Op 14 juni 2022 heeft de Rechtbank Amsterdam uitspraak gedaan in een zaak betreffende de overlevering van een opgeëiste persoon op basis van een Europees Aanhoudingsbevel (EAB) dat was uitgevaardigd door het Parket van de Procureur des Konings te Limburg, afdeling Hasselt, België. De vordering tot overlevering was ingediend door de officier van justitie op 7 april 2022 en betreft een vrijheidsstraf van vijftien maanden die aan de opgeëiste persoon was opgelegd bij een vonnis van de rechtbank van eerste aanleg Limburg op 19 oktober 2021. De rechtbank heeft vastgesteld dat de identiteit van de opgeëiste persoon juist is en dat hij de Nederlandse nationaliteit heeft. Tijdens de zitting was de opgeëiste persoon bijgestaan door zijn advocaat, mr. B.A.C. van Tuinen.
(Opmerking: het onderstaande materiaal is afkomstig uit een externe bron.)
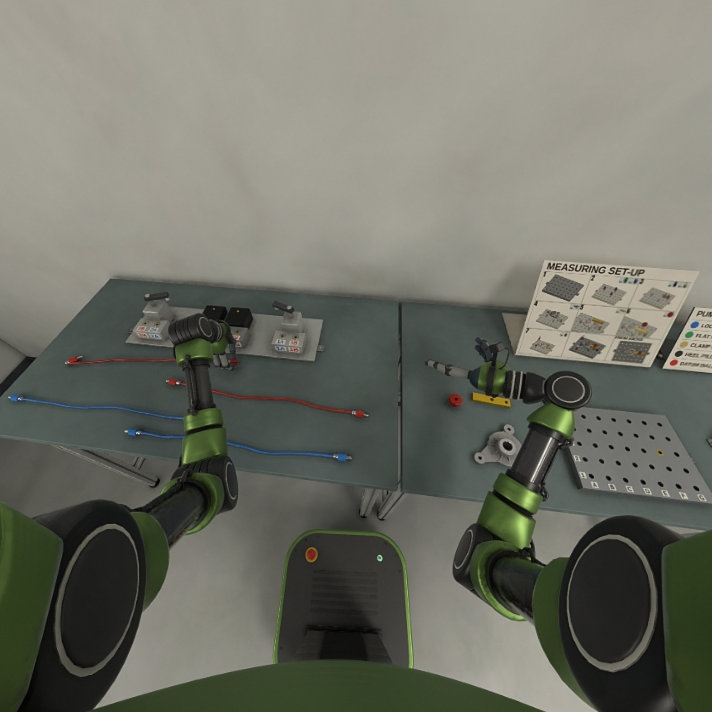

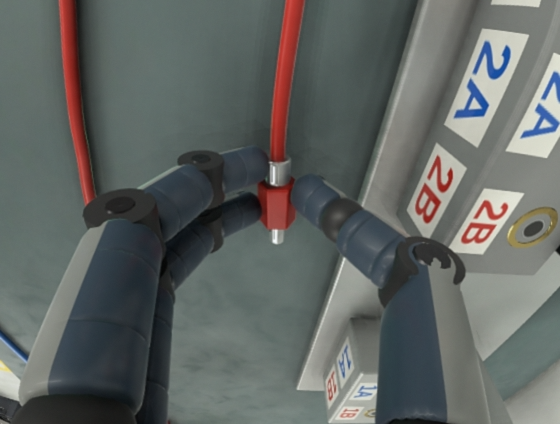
De rechtbank heeft de weigeringsgrond van artikel 12 OLW niet van toepassing verklaard, omdat de opgeëiste persoon op de hoogte was van het proces en vertegenwoordigd was door zijn advocaat. De rechtbank heeft ook vastgesteld dat de feiten waarvoor de overlevering wordt verzocht, zijn opgenomen in bijlage 1 van de OLW, en dat de dubbele strafbaarheid niet hoeft te worden onderzocht. De rechtbank heeft de weigeringsgrond van artikel 6a OLW overwogen, maar heeft besloten om van deze grond af te zien, omdat de opgeëiste persoon al geruime tijd in België woont en het resocialisatieproces daar beter kan plaatsvinden.
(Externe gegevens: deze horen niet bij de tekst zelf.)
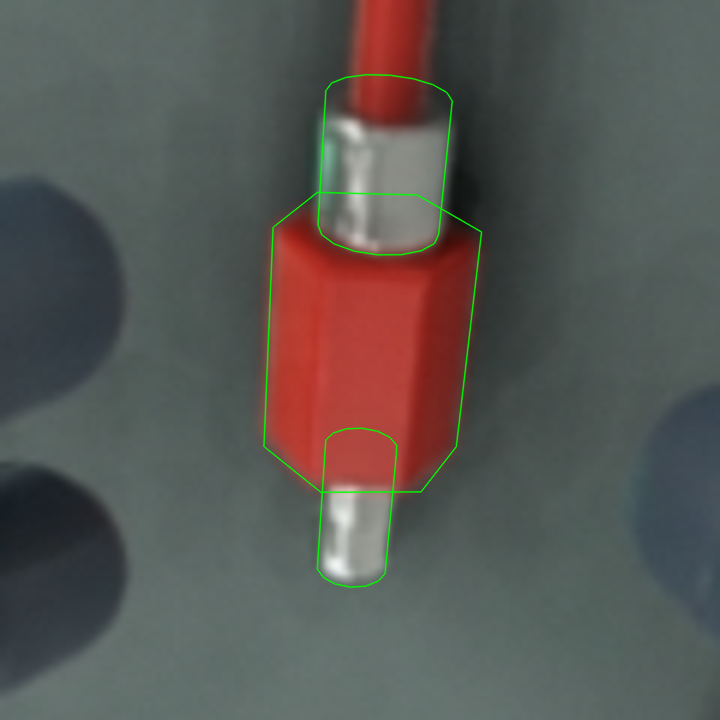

De rechtbank heeft ook de detentieomstandigheden in België beoordeeld en vastgesteld dat er voldoende garanties zijn dat de opgeëiste persoon niet zal worden blootgesteld aan onmenselijke of vernederende behandeling. Gezien deze overwegingen heeft de rechtbank besloten om de overlevering toe te staan. De uitspraak is gedaan door de voorzitter en twee rechters, en er staat geen gewoon rechtsmiddel open tegen deze beslissing.